China's State Council issued the 15th Five-Year Plan for National Health, establishing 19 key indicators and 24 major tasks for improving national health over the next five years. The plan sets a target of achieving an average life expectancy of 80 years by 2030, with key health indicators reaching the level of high-income countries. Medical and health resource allocation is to be further optimized, and the multi-tiered medical security system is to be improved. China's leading role in the global development of traditional medicine will also be consolidated.
The plan deploys health services across the full life cycle. Health education will be integrated into the national education system, and societal efforts to reduce salt, oil, and sugar intake will be promoted. Nationwide fitness activities are to be widely carried out, with more fitness facilities built close to communities. By 2030, the smoking rate among people aged 15 and above is to be reduced to 20%, and the health literacy level is to rise from 33.69% to 40%. For the young and the elderly, the plan calls for improving the birth support policy system, accelerating the development of a public-interest nursery care system, and implementing free HPV vaccination for all eligible girls. For the elderly, actions will be taken to promote oral health, hearing health, psychological care, nutritional improvement, and dementia prevention and treatment, while the care system for disabled and demented elderly persons will be improved. The plan also covers targeted treatment of occupational disease hazards in key industries, health management and rehabilitation services for people with disabilities, and mechanisms for monitoring and assisting those at risk of falling back into poverty due to illness.

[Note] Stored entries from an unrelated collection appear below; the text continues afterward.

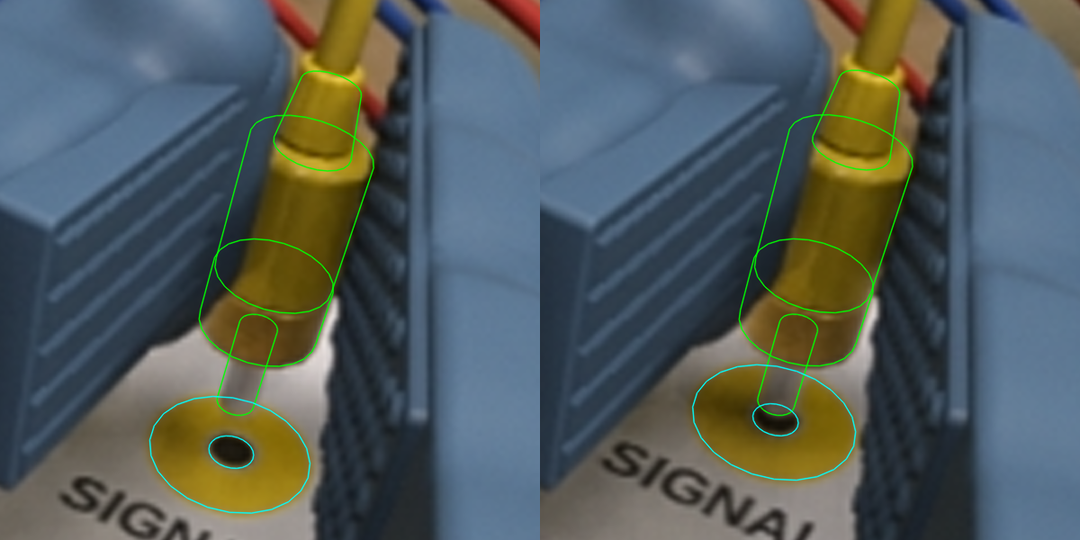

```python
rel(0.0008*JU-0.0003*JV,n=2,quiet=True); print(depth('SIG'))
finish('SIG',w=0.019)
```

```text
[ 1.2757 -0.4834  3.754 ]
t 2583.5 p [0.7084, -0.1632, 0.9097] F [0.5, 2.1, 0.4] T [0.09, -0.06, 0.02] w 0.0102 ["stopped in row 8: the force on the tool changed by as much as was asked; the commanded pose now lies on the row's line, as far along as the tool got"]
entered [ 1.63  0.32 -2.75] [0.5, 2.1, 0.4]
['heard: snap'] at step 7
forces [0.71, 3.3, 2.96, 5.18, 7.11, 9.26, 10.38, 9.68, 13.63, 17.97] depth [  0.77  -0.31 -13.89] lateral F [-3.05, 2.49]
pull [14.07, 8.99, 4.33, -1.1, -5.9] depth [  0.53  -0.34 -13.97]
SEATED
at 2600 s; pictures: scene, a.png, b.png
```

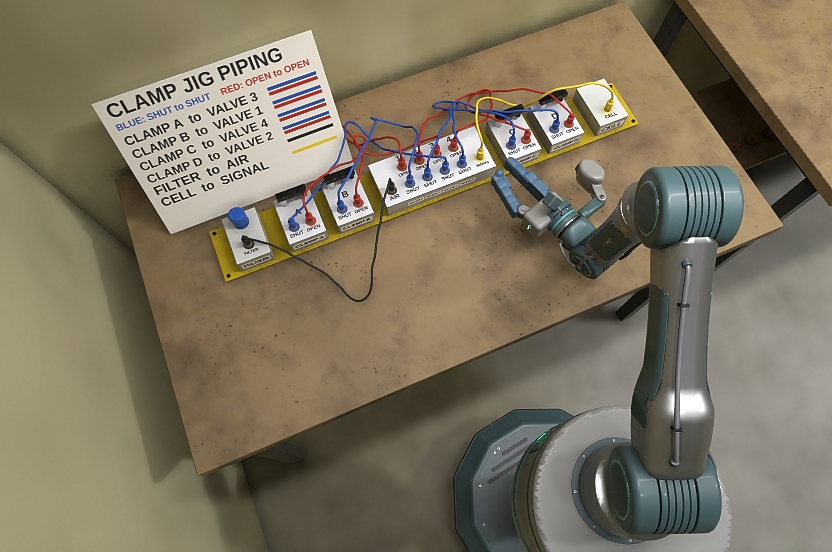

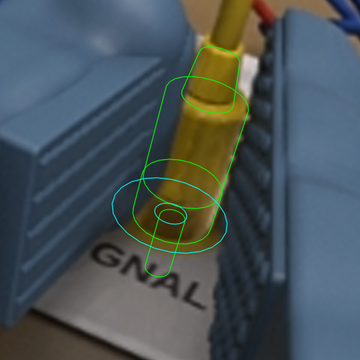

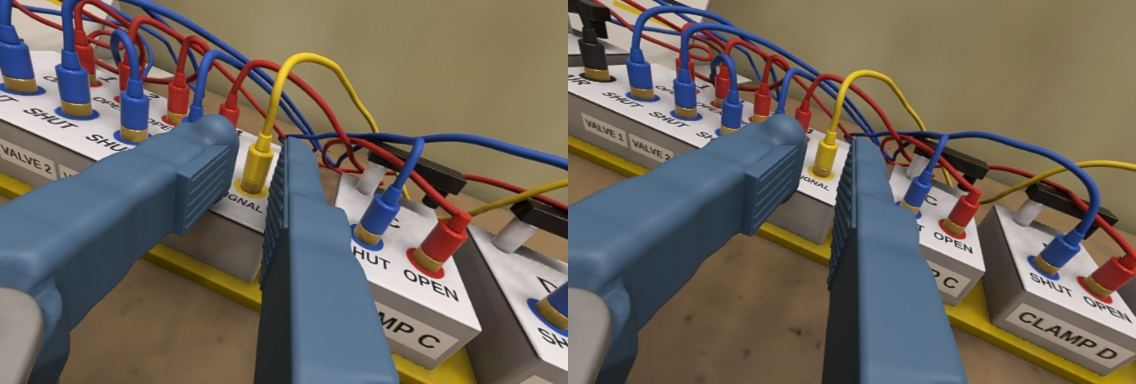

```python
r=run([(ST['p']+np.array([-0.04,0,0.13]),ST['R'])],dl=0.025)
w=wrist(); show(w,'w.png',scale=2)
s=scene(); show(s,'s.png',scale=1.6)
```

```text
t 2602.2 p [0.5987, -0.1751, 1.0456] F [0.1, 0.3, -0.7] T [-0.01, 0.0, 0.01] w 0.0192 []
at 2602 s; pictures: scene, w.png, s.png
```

In terms of medical resource allocation, the plan differentiates the functions of medical institutions at different levels. Institutions tasked with national medical centers, national clinical research centers, or national regional medical centers, as well as provincial-level and above hospitals, will focus on referral, consultation, and inpatient services for acute, critical, and complex diseases. At the grassroots level, the plan explicitly states that the scale of tertiary hospitals will be controlled, the layout of grassroots medical and health institutions will be optimized, a batch of key central township health centers will be selected and developed to play a radiating role, and the urban community health service system will be improved to form a 15-minute basic medical and health service circle. The medical functions of township health centers and community health service centers in large-population towns will be expanded. For bed resources, a classified management system will be established based on resource allocation and performance evaluation, and the proportion of beds for rehabilitation, nursing, and hospice care in grassroots institutions will be increased, with encouragement for home-based hospital bed services.

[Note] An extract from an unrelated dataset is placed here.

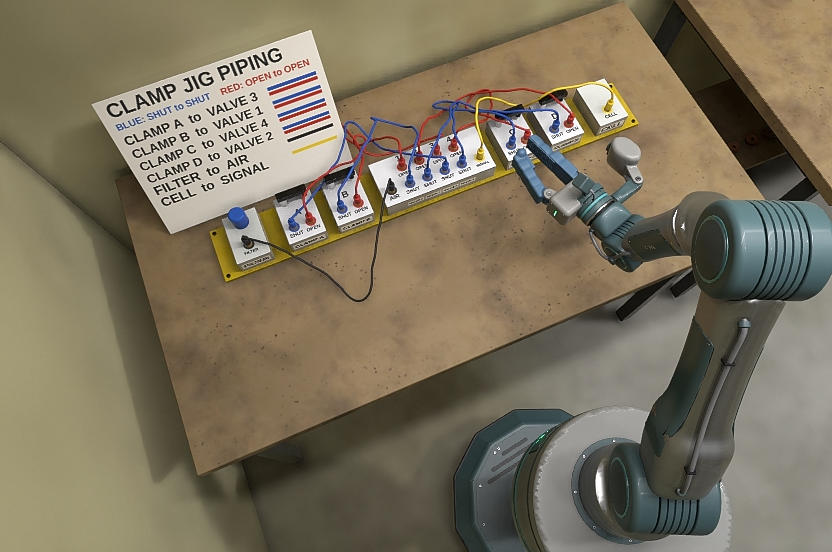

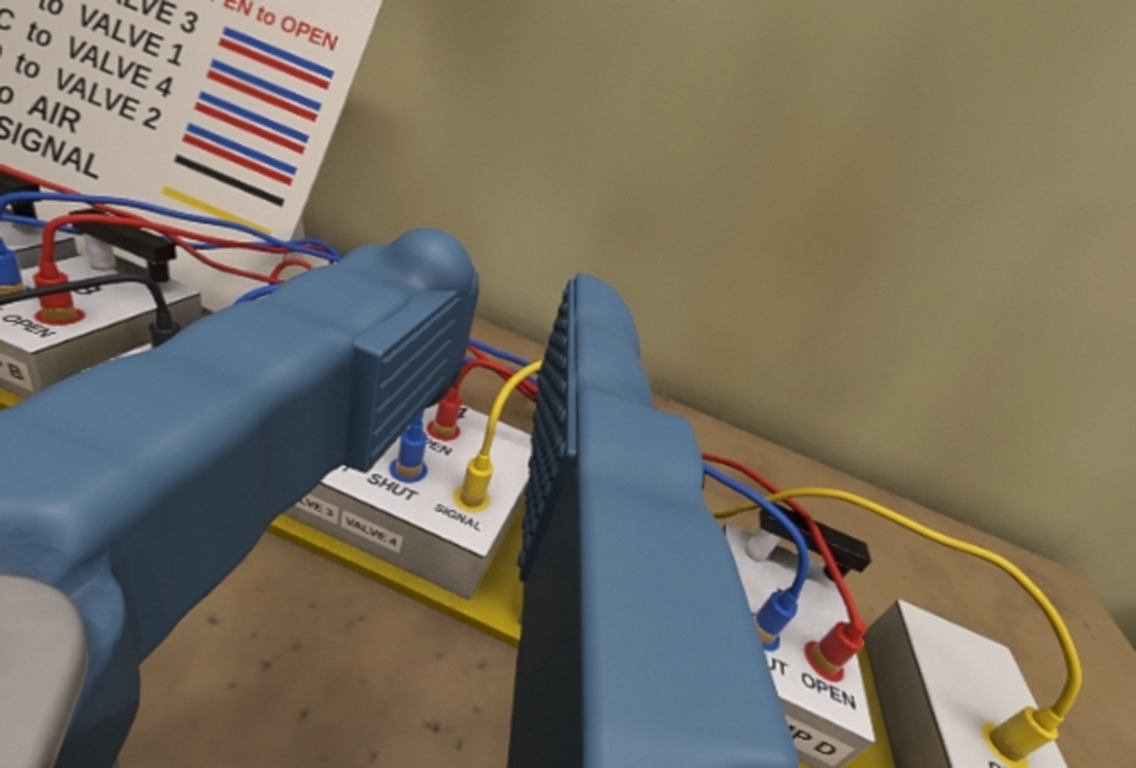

The plan stresses that the development of health services will be driven by technological innovation and digitalization. More strategic scientists, leading talents, and innovation teams will be cultivated in the health field, along with interdisciplinary strategic talents integrating medical, preventive, and management disciplines. Scientific research will focus on pathogenesis, drugs, vaccines, medical devices, and brain-computer interfaces. The whole chain will be supported for the development and application of innovative drugs and medical devices. Digital and smart applications include building a national smart platform for cross-provincial sharing of health examination results, enabling residents to access their electronic health records in real time, and promoting the application of digital and smart technologies in assisted diagnosis, precision medicine, health management, medical insurance services, and elderly and disability care.